Elsewhere, Agent Provocateurs have decided not to use Lily Allen in their advertising:
Lily, 22 — snapped in a corset and stockings with a whip — is said to be “gutted”.

You can see why.


Monday, February 18, 2008

I predict a pouty sulk ill-disguised as good natured joshing

Most of the right-thinking world was surprised that the Kaiser Chief's Ruby made the longlist for the Brits single of the year. Ricky Wilson, though, was more surprised that it didn't win through to the shortlist:

"Apparently we were in the nominees and then (someone handed me a piece of paper) with five nominees and we were not in there. Everyone knows Ruby is the best single, if you are gonna whittle them down to five, you'd think Ruby would be in there wouldn't you?"

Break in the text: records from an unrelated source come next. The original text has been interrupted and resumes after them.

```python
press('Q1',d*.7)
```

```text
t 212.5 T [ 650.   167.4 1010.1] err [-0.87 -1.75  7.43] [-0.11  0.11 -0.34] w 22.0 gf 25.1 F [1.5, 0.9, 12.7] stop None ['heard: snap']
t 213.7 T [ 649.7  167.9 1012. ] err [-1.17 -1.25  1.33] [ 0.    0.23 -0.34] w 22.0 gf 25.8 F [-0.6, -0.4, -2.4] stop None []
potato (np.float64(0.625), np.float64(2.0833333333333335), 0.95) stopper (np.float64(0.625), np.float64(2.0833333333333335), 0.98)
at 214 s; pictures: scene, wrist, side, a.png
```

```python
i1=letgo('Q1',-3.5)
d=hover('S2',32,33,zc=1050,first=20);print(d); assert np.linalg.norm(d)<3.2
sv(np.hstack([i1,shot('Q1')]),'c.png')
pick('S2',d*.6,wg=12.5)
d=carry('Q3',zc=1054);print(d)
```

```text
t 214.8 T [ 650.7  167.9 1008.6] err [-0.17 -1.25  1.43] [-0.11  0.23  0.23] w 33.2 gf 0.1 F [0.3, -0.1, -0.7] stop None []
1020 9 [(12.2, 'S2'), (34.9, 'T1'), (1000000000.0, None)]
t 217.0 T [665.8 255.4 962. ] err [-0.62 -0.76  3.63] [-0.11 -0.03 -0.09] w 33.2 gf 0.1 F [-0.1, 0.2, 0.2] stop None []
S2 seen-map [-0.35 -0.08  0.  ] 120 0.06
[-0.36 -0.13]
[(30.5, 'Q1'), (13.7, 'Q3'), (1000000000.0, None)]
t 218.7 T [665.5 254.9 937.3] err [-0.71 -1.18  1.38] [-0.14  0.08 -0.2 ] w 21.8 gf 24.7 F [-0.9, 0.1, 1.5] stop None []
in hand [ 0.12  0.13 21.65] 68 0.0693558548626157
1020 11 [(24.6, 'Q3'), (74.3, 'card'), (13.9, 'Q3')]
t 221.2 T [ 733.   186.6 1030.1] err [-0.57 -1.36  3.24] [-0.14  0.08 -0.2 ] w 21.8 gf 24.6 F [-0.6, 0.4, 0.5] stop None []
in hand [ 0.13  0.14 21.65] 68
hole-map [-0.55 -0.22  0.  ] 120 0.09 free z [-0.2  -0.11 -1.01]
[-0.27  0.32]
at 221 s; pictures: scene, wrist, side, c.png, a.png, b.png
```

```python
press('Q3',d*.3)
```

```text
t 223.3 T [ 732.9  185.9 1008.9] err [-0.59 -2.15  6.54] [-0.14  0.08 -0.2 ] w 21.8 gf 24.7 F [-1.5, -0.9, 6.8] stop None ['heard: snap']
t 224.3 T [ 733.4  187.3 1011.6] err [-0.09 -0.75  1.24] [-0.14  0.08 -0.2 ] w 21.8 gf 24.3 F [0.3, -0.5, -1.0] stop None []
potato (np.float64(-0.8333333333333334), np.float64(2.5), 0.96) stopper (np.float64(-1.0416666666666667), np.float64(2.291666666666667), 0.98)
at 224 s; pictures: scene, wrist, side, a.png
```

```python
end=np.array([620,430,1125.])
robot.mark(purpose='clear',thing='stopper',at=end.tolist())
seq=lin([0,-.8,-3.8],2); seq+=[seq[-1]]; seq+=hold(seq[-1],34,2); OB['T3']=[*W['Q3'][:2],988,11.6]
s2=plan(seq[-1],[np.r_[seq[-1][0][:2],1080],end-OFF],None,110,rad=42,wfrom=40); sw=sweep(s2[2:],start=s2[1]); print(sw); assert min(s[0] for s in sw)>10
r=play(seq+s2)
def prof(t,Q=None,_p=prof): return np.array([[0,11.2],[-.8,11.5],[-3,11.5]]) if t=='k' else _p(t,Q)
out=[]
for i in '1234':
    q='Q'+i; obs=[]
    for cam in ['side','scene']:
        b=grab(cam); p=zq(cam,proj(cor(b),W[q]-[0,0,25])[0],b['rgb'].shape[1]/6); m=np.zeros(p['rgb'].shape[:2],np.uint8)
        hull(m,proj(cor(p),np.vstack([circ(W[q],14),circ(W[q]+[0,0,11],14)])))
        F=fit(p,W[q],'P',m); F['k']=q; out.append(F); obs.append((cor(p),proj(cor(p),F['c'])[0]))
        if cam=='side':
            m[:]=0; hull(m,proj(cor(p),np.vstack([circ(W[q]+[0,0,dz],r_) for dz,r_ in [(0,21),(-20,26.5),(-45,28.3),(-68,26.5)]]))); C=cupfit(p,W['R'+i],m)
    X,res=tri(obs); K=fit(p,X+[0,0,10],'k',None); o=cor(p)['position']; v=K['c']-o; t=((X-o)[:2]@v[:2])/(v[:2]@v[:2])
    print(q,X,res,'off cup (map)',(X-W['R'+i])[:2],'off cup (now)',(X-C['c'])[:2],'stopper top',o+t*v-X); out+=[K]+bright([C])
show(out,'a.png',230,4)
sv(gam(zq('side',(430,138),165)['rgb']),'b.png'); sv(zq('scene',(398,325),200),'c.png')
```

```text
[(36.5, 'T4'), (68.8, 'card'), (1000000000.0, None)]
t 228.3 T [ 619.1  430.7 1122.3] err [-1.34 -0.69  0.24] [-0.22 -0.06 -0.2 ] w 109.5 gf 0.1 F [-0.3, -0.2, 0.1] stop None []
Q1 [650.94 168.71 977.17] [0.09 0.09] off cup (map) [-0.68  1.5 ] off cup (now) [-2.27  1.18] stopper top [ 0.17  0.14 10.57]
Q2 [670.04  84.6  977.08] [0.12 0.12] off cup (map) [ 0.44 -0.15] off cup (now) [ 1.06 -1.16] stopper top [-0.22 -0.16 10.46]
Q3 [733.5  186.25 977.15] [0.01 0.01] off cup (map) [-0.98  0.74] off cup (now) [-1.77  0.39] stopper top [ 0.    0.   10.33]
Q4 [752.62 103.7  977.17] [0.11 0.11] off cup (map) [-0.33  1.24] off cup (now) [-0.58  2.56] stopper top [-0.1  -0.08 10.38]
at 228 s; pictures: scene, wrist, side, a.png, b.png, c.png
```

"(The final five have) all got their merits, but I am just a bit annoyed. There is no point making enemies with these people cos they will all be there."

Oh, come on, Ricky - "Ruby Ruby Ruby Ruby Do ya do ya do ya do ya" - it's clearly something you tossed off in a weak moment. Would you really be able to accept a prize for that without having the weight of it hang on your conscience?


Boston asks Mike Huckabee to stop

Mike Huckabee - now, we believe, officially the ickiest of all those left in the Presidential race - has got a letter from Boston. Tom Scholz has asked him to stop using More Than A Feeling at campaign stops:

"Boston has never endorsed a political candidate, and will all due respect, would not start by endorsing a candidate who is the polar opposite of most everything Boston stands for," wrote Scholz, adding that he is supporting Democratic Senator Barack Obama. "By using my song, and my band's name Boston, you have taken something of mine and used it to promote ideas to which I am opposed. In other words, I think I've been ripped off, dude!"

The Huckabee campaign has - rather than reacting with quiet, good grace - launched a broadside:
Fred Bramante, who was chairman of Huckabee's New Hampshire campaign, called the allegations ridiculous. He said he attended dozens of Huckabee rallies in New Hampshire and other states and never heard Huckabee play "More Than a Feeling," other than when [former member of Boston Barry] Goudreau campaigned with him in Iowa in October.

"Governor Huckabee plays 'Sweet Home Alabama.' Does that mean Lynyrd Skynyrd is endorsing him? He plays 'Louie Louie.' Does that mean the Kingsmen are endorsing him? To me, it's ridiculous," he said. "Never once has he said, 'The band Boston endorses me.'

Mmm. That's exactly the sort of belligerent over-reacting defensiveness that most people hope to see in a potential White House team.